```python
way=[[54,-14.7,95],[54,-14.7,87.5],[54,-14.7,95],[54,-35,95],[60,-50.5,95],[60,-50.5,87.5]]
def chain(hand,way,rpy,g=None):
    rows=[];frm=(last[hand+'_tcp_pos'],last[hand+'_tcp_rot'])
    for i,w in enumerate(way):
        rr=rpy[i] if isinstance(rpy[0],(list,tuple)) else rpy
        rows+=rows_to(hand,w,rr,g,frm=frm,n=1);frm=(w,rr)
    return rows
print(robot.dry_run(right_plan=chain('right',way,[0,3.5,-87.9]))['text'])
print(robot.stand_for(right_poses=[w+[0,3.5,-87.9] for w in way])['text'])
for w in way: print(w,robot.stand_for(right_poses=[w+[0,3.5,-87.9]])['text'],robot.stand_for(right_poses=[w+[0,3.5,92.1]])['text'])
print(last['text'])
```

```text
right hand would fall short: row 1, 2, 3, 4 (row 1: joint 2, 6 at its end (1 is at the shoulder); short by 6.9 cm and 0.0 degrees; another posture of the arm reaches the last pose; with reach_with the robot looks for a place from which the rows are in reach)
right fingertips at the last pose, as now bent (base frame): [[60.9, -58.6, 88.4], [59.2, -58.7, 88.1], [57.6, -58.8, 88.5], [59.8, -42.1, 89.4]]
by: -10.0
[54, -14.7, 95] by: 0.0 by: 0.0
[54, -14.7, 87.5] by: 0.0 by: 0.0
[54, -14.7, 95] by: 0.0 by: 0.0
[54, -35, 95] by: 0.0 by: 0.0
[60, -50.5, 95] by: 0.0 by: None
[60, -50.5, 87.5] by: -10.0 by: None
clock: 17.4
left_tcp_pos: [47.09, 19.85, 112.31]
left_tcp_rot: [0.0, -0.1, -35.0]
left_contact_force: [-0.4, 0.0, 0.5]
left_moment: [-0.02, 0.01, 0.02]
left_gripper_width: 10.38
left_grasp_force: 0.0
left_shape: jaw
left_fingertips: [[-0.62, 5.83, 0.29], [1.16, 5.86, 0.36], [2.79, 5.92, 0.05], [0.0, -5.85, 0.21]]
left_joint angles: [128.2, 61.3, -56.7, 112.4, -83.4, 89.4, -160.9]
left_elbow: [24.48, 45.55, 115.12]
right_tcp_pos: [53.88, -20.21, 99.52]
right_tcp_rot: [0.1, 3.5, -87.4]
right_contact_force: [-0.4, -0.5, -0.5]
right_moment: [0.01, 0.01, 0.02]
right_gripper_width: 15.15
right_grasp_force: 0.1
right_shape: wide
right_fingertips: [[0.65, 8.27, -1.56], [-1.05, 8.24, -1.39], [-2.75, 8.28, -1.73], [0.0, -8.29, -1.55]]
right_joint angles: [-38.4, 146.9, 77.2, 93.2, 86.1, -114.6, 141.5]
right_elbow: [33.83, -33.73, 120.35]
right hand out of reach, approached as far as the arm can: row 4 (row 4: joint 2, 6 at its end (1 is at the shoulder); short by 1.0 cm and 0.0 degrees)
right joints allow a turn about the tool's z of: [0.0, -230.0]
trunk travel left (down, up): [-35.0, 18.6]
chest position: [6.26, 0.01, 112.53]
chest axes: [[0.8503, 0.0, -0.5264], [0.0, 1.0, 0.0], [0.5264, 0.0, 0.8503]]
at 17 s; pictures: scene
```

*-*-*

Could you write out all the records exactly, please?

```python
way=[[54,-14.7,95],[54,-14.7,87.5],[54,-14.7,95],[54,-35,95],[60,-50.5,95],[60,-50.5,87.5]]
def chain(hand,way,rpy,g=None):
    rows=[];frm=(last[hand+'_tcp_pos'],last[hand+'_tcp_rot'])
    for i,w in enumerate(way):
        rr=rpy[i] if isinstance(rpy[0],(list,tuple)) else rpy
        rows+=rows_to(hand,w,rr,g,frm=frm,n=1);frm=(w,rr)
    return rows
print(robot.dry_run(right_plan=chain('right',way,[0,3.5,-87.9]))['text'])
print(robot.stand_for(right_poses=[w+[0,3.5,-87.9] for w in way])['text'])
for w in way: print(w,robot.stand_for(right_poses=[w+[0,3.5,-87.9]])['text'],robot.stand_for(right_poses=[w+[0,3.5,92.1]])['text'])
print(last['text'])
```

```text
right hand would fall short: row 1, 2, 3, 4 (row 1: joint 2, 6 at its end (1 is at the shoulder); short by 6.9 cm and 0.0 degrees; another posture of the arm reaches the last pose; with reach_with the robot looks for a place from which the rows are in reach)
right fingertips at the last pose, as now bent (base frame): [[60.9, -58.6, 88.4], [59.2, -58.7, 88.1], [57.6, -58.8, 88.5], [59.8, -42.1, 89.4]]
by: -10.0
[54, -14.7, 95] by: 0.0 by: 0.0
[54, -14.7, 87.5] by: 0.0 by: 0.0
[54, -14.7, 95] by: 0.0 by: 0.0
[54, -35, 95] by: 0.0 by: 0.0
[60, -50.5, 95] by: 0.0 by: None
[60, -50.5, 87.5] by: -10.0 by: None
clock: 17.4
left_tcp_pos: [47.09, 19.85, 112.31]
left_tcp_rot: [0.0, -0.1, -35.0]
left_contact_force: [-0.4, 0.0, 0.5]
left_moment: [-0.02, 0.01, 0.02]
left_gripper_width: 10.38
left_grasp_force: 0.0
left_shape: jaw
left_fingertips: [[-0.62, 5.83, 0.29], [1.16, 5.86, 0.36], [2.79, 5.92, 0.05], [0.0, -5.85, 0.21]]
left_joint angles: [128.2, 61.3, -56.7, 112.4, -83.4, 89.4, -160.9]
left_elbow: [24.48, 45.55, 115.12]
right_tcp_pos: [53.88, -20.21, 99.52]
right_tcp_rot: [0.1, 3.5, -87.4]
right_contact_force: [-0.4, -0.5, -0.5]
right_moment: [0.01, 0.01, 0.02]
right_gripper_width: 15.15
right_grasp_force: 0.1
right_shape: wide
right_fingertips: [[0.65, 8.27, -1.56], [-1.05, 8.24, -1.39], [-2.75, 8.28, -1.73], [0.0, -8.29, -1.55]]
right_joint angles: [-38.4, 146.9, 77.2, 93.2, 86.1, -114.6, 141.5]
right_elbow: [33.83, -33.73, 120.35]
right hand out of reach, approached as far as the arm can: row 4 (row 4: joint 2, 6 at its end (1 is at the shoulder); short by 1.0 cm and 0.0 degrees)
right joints allow a turn about the tool's z of: [0.0, -230.0]
trunk travel left (down, up): [-35.0, 18.6]
chest position: [6.26, 0.01, 112.53]
chest axes: [[0.8503, 0.0, -0.5264], [0.0, 1.0, 0.0], [0.5264, 0.0, 0.8503]]
at 17 s; pictures: scene
```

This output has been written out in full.